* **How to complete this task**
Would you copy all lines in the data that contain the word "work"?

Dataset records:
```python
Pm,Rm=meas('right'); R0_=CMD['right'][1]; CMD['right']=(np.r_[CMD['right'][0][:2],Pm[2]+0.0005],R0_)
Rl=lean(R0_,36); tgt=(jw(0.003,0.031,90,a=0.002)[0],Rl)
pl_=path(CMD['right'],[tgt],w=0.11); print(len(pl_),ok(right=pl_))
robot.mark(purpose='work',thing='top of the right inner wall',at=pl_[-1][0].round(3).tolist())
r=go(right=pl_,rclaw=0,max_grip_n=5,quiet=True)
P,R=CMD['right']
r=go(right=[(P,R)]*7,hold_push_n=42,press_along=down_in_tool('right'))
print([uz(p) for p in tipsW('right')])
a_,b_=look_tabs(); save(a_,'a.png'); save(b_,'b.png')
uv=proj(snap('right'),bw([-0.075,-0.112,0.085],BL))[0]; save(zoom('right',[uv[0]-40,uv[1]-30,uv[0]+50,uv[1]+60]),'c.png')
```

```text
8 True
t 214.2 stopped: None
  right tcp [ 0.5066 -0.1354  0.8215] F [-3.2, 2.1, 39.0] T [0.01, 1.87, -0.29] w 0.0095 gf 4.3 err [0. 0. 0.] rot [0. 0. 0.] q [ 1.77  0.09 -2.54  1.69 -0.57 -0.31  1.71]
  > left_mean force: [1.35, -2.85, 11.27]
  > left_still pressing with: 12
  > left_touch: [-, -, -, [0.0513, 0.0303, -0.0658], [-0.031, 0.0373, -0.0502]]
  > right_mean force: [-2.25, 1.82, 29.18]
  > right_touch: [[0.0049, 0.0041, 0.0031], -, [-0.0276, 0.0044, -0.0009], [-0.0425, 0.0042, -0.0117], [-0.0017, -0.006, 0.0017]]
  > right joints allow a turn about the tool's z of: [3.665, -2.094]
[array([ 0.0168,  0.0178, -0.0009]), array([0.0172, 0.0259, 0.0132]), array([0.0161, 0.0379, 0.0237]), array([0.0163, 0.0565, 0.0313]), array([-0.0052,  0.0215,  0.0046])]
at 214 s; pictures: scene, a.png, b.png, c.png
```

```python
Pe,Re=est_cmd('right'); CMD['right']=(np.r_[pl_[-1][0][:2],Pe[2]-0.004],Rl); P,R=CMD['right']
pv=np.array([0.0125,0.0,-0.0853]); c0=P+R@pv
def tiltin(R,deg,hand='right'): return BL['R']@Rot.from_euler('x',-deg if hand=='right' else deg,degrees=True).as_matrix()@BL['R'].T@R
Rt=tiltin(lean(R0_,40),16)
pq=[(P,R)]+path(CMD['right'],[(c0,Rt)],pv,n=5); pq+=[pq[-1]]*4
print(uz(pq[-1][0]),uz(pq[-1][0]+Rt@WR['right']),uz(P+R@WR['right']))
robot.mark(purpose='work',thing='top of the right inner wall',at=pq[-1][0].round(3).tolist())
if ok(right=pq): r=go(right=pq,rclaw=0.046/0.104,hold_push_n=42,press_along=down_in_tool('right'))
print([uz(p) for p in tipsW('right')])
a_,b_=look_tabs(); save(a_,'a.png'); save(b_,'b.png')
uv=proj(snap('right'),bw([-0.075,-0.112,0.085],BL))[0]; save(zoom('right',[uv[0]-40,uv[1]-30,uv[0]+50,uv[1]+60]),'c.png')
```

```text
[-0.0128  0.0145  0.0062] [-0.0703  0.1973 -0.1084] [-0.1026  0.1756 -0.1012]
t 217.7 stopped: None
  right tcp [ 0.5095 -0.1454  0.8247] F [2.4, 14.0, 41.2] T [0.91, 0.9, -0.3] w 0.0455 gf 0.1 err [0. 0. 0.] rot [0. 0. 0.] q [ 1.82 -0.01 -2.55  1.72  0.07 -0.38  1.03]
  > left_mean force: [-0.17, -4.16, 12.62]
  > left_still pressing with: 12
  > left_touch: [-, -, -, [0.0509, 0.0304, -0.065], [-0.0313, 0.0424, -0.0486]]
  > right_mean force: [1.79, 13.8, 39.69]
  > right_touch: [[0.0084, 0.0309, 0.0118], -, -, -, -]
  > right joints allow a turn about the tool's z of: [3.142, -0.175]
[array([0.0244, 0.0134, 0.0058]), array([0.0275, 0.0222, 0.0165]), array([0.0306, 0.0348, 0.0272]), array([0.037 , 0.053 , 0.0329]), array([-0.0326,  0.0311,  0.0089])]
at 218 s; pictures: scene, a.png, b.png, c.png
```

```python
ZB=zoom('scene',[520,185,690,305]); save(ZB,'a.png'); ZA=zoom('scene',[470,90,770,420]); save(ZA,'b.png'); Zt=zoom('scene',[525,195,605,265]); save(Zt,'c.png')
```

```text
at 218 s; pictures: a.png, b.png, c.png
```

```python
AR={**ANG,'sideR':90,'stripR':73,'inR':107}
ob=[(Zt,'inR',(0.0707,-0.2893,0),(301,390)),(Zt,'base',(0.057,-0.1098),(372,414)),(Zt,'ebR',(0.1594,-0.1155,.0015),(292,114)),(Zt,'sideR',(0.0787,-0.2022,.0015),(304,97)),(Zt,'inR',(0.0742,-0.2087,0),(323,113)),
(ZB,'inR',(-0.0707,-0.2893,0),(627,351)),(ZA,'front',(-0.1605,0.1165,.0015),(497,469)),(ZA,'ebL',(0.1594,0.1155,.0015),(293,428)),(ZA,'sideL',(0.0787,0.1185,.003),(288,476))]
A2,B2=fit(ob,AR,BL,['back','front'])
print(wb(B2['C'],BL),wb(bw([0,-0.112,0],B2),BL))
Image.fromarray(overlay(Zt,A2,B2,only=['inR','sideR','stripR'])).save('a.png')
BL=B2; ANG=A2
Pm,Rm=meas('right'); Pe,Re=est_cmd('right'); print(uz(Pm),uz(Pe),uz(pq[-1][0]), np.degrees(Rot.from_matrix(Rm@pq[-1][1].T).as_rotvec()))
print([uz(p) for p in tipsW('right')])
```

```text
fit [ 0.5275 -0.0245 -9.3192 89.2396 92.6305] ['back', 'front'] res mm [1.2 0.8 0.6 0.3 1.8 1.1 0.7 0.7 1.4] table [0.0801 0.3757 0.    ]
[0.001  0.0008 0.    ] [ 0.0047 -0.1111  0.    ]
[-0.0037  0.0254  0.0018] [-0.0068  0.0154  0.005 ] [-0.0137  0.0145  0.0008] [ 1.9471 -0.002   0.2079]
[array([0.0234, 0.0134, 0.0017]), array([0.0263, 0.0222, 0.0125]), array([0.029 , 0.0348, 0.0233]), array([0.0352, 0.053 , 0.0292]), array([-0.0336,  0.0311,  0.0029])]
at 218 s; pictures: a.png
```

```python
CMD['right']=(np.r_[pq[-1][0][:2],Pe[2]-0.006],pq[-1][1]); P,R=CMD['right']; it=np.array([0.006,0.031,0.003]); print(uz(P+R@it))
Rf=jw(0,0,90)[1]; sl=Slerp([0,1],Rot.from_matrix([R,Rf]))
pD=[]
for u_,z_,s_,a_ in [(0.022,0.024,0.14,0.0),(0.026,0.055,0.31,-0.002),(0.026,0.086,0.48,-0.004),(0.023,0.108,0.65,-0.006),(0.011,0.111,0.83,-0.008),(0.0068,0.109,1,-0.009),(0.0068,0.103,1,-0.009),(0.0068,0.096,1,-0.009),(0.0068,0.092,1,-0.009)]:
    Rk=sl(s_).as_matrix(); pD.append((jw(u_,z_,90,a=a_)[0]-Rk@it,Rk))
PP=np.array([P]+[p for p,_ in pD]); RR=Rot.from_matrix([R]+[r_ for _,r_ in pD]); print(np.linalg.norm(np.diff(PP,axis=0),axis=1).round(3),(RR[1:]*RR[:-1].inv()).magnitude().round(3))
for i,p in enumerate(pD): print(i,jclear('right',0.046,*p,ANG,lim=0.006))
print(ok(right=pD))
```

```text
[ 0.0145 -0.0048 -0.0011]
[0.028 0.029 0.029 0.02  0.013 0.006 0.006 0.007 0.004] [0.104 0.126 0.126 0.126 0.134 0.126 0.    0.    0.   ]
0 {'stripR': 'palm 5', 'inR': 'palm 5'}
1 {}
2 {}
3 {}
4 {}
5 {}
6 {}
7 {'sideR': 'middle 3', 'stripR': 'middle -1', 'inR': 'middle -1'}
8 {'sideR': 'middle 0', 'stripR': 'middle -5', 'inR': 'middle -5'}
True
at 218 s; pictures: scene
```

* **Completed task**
robot.mark(purpose='work',thing='top of the right inner wall',at=pl_[-1][0].round(3).tolist())
robot.mark(purpose='work',thing='top of the right inner wall',at=pq[-1][0].round(3).tolist())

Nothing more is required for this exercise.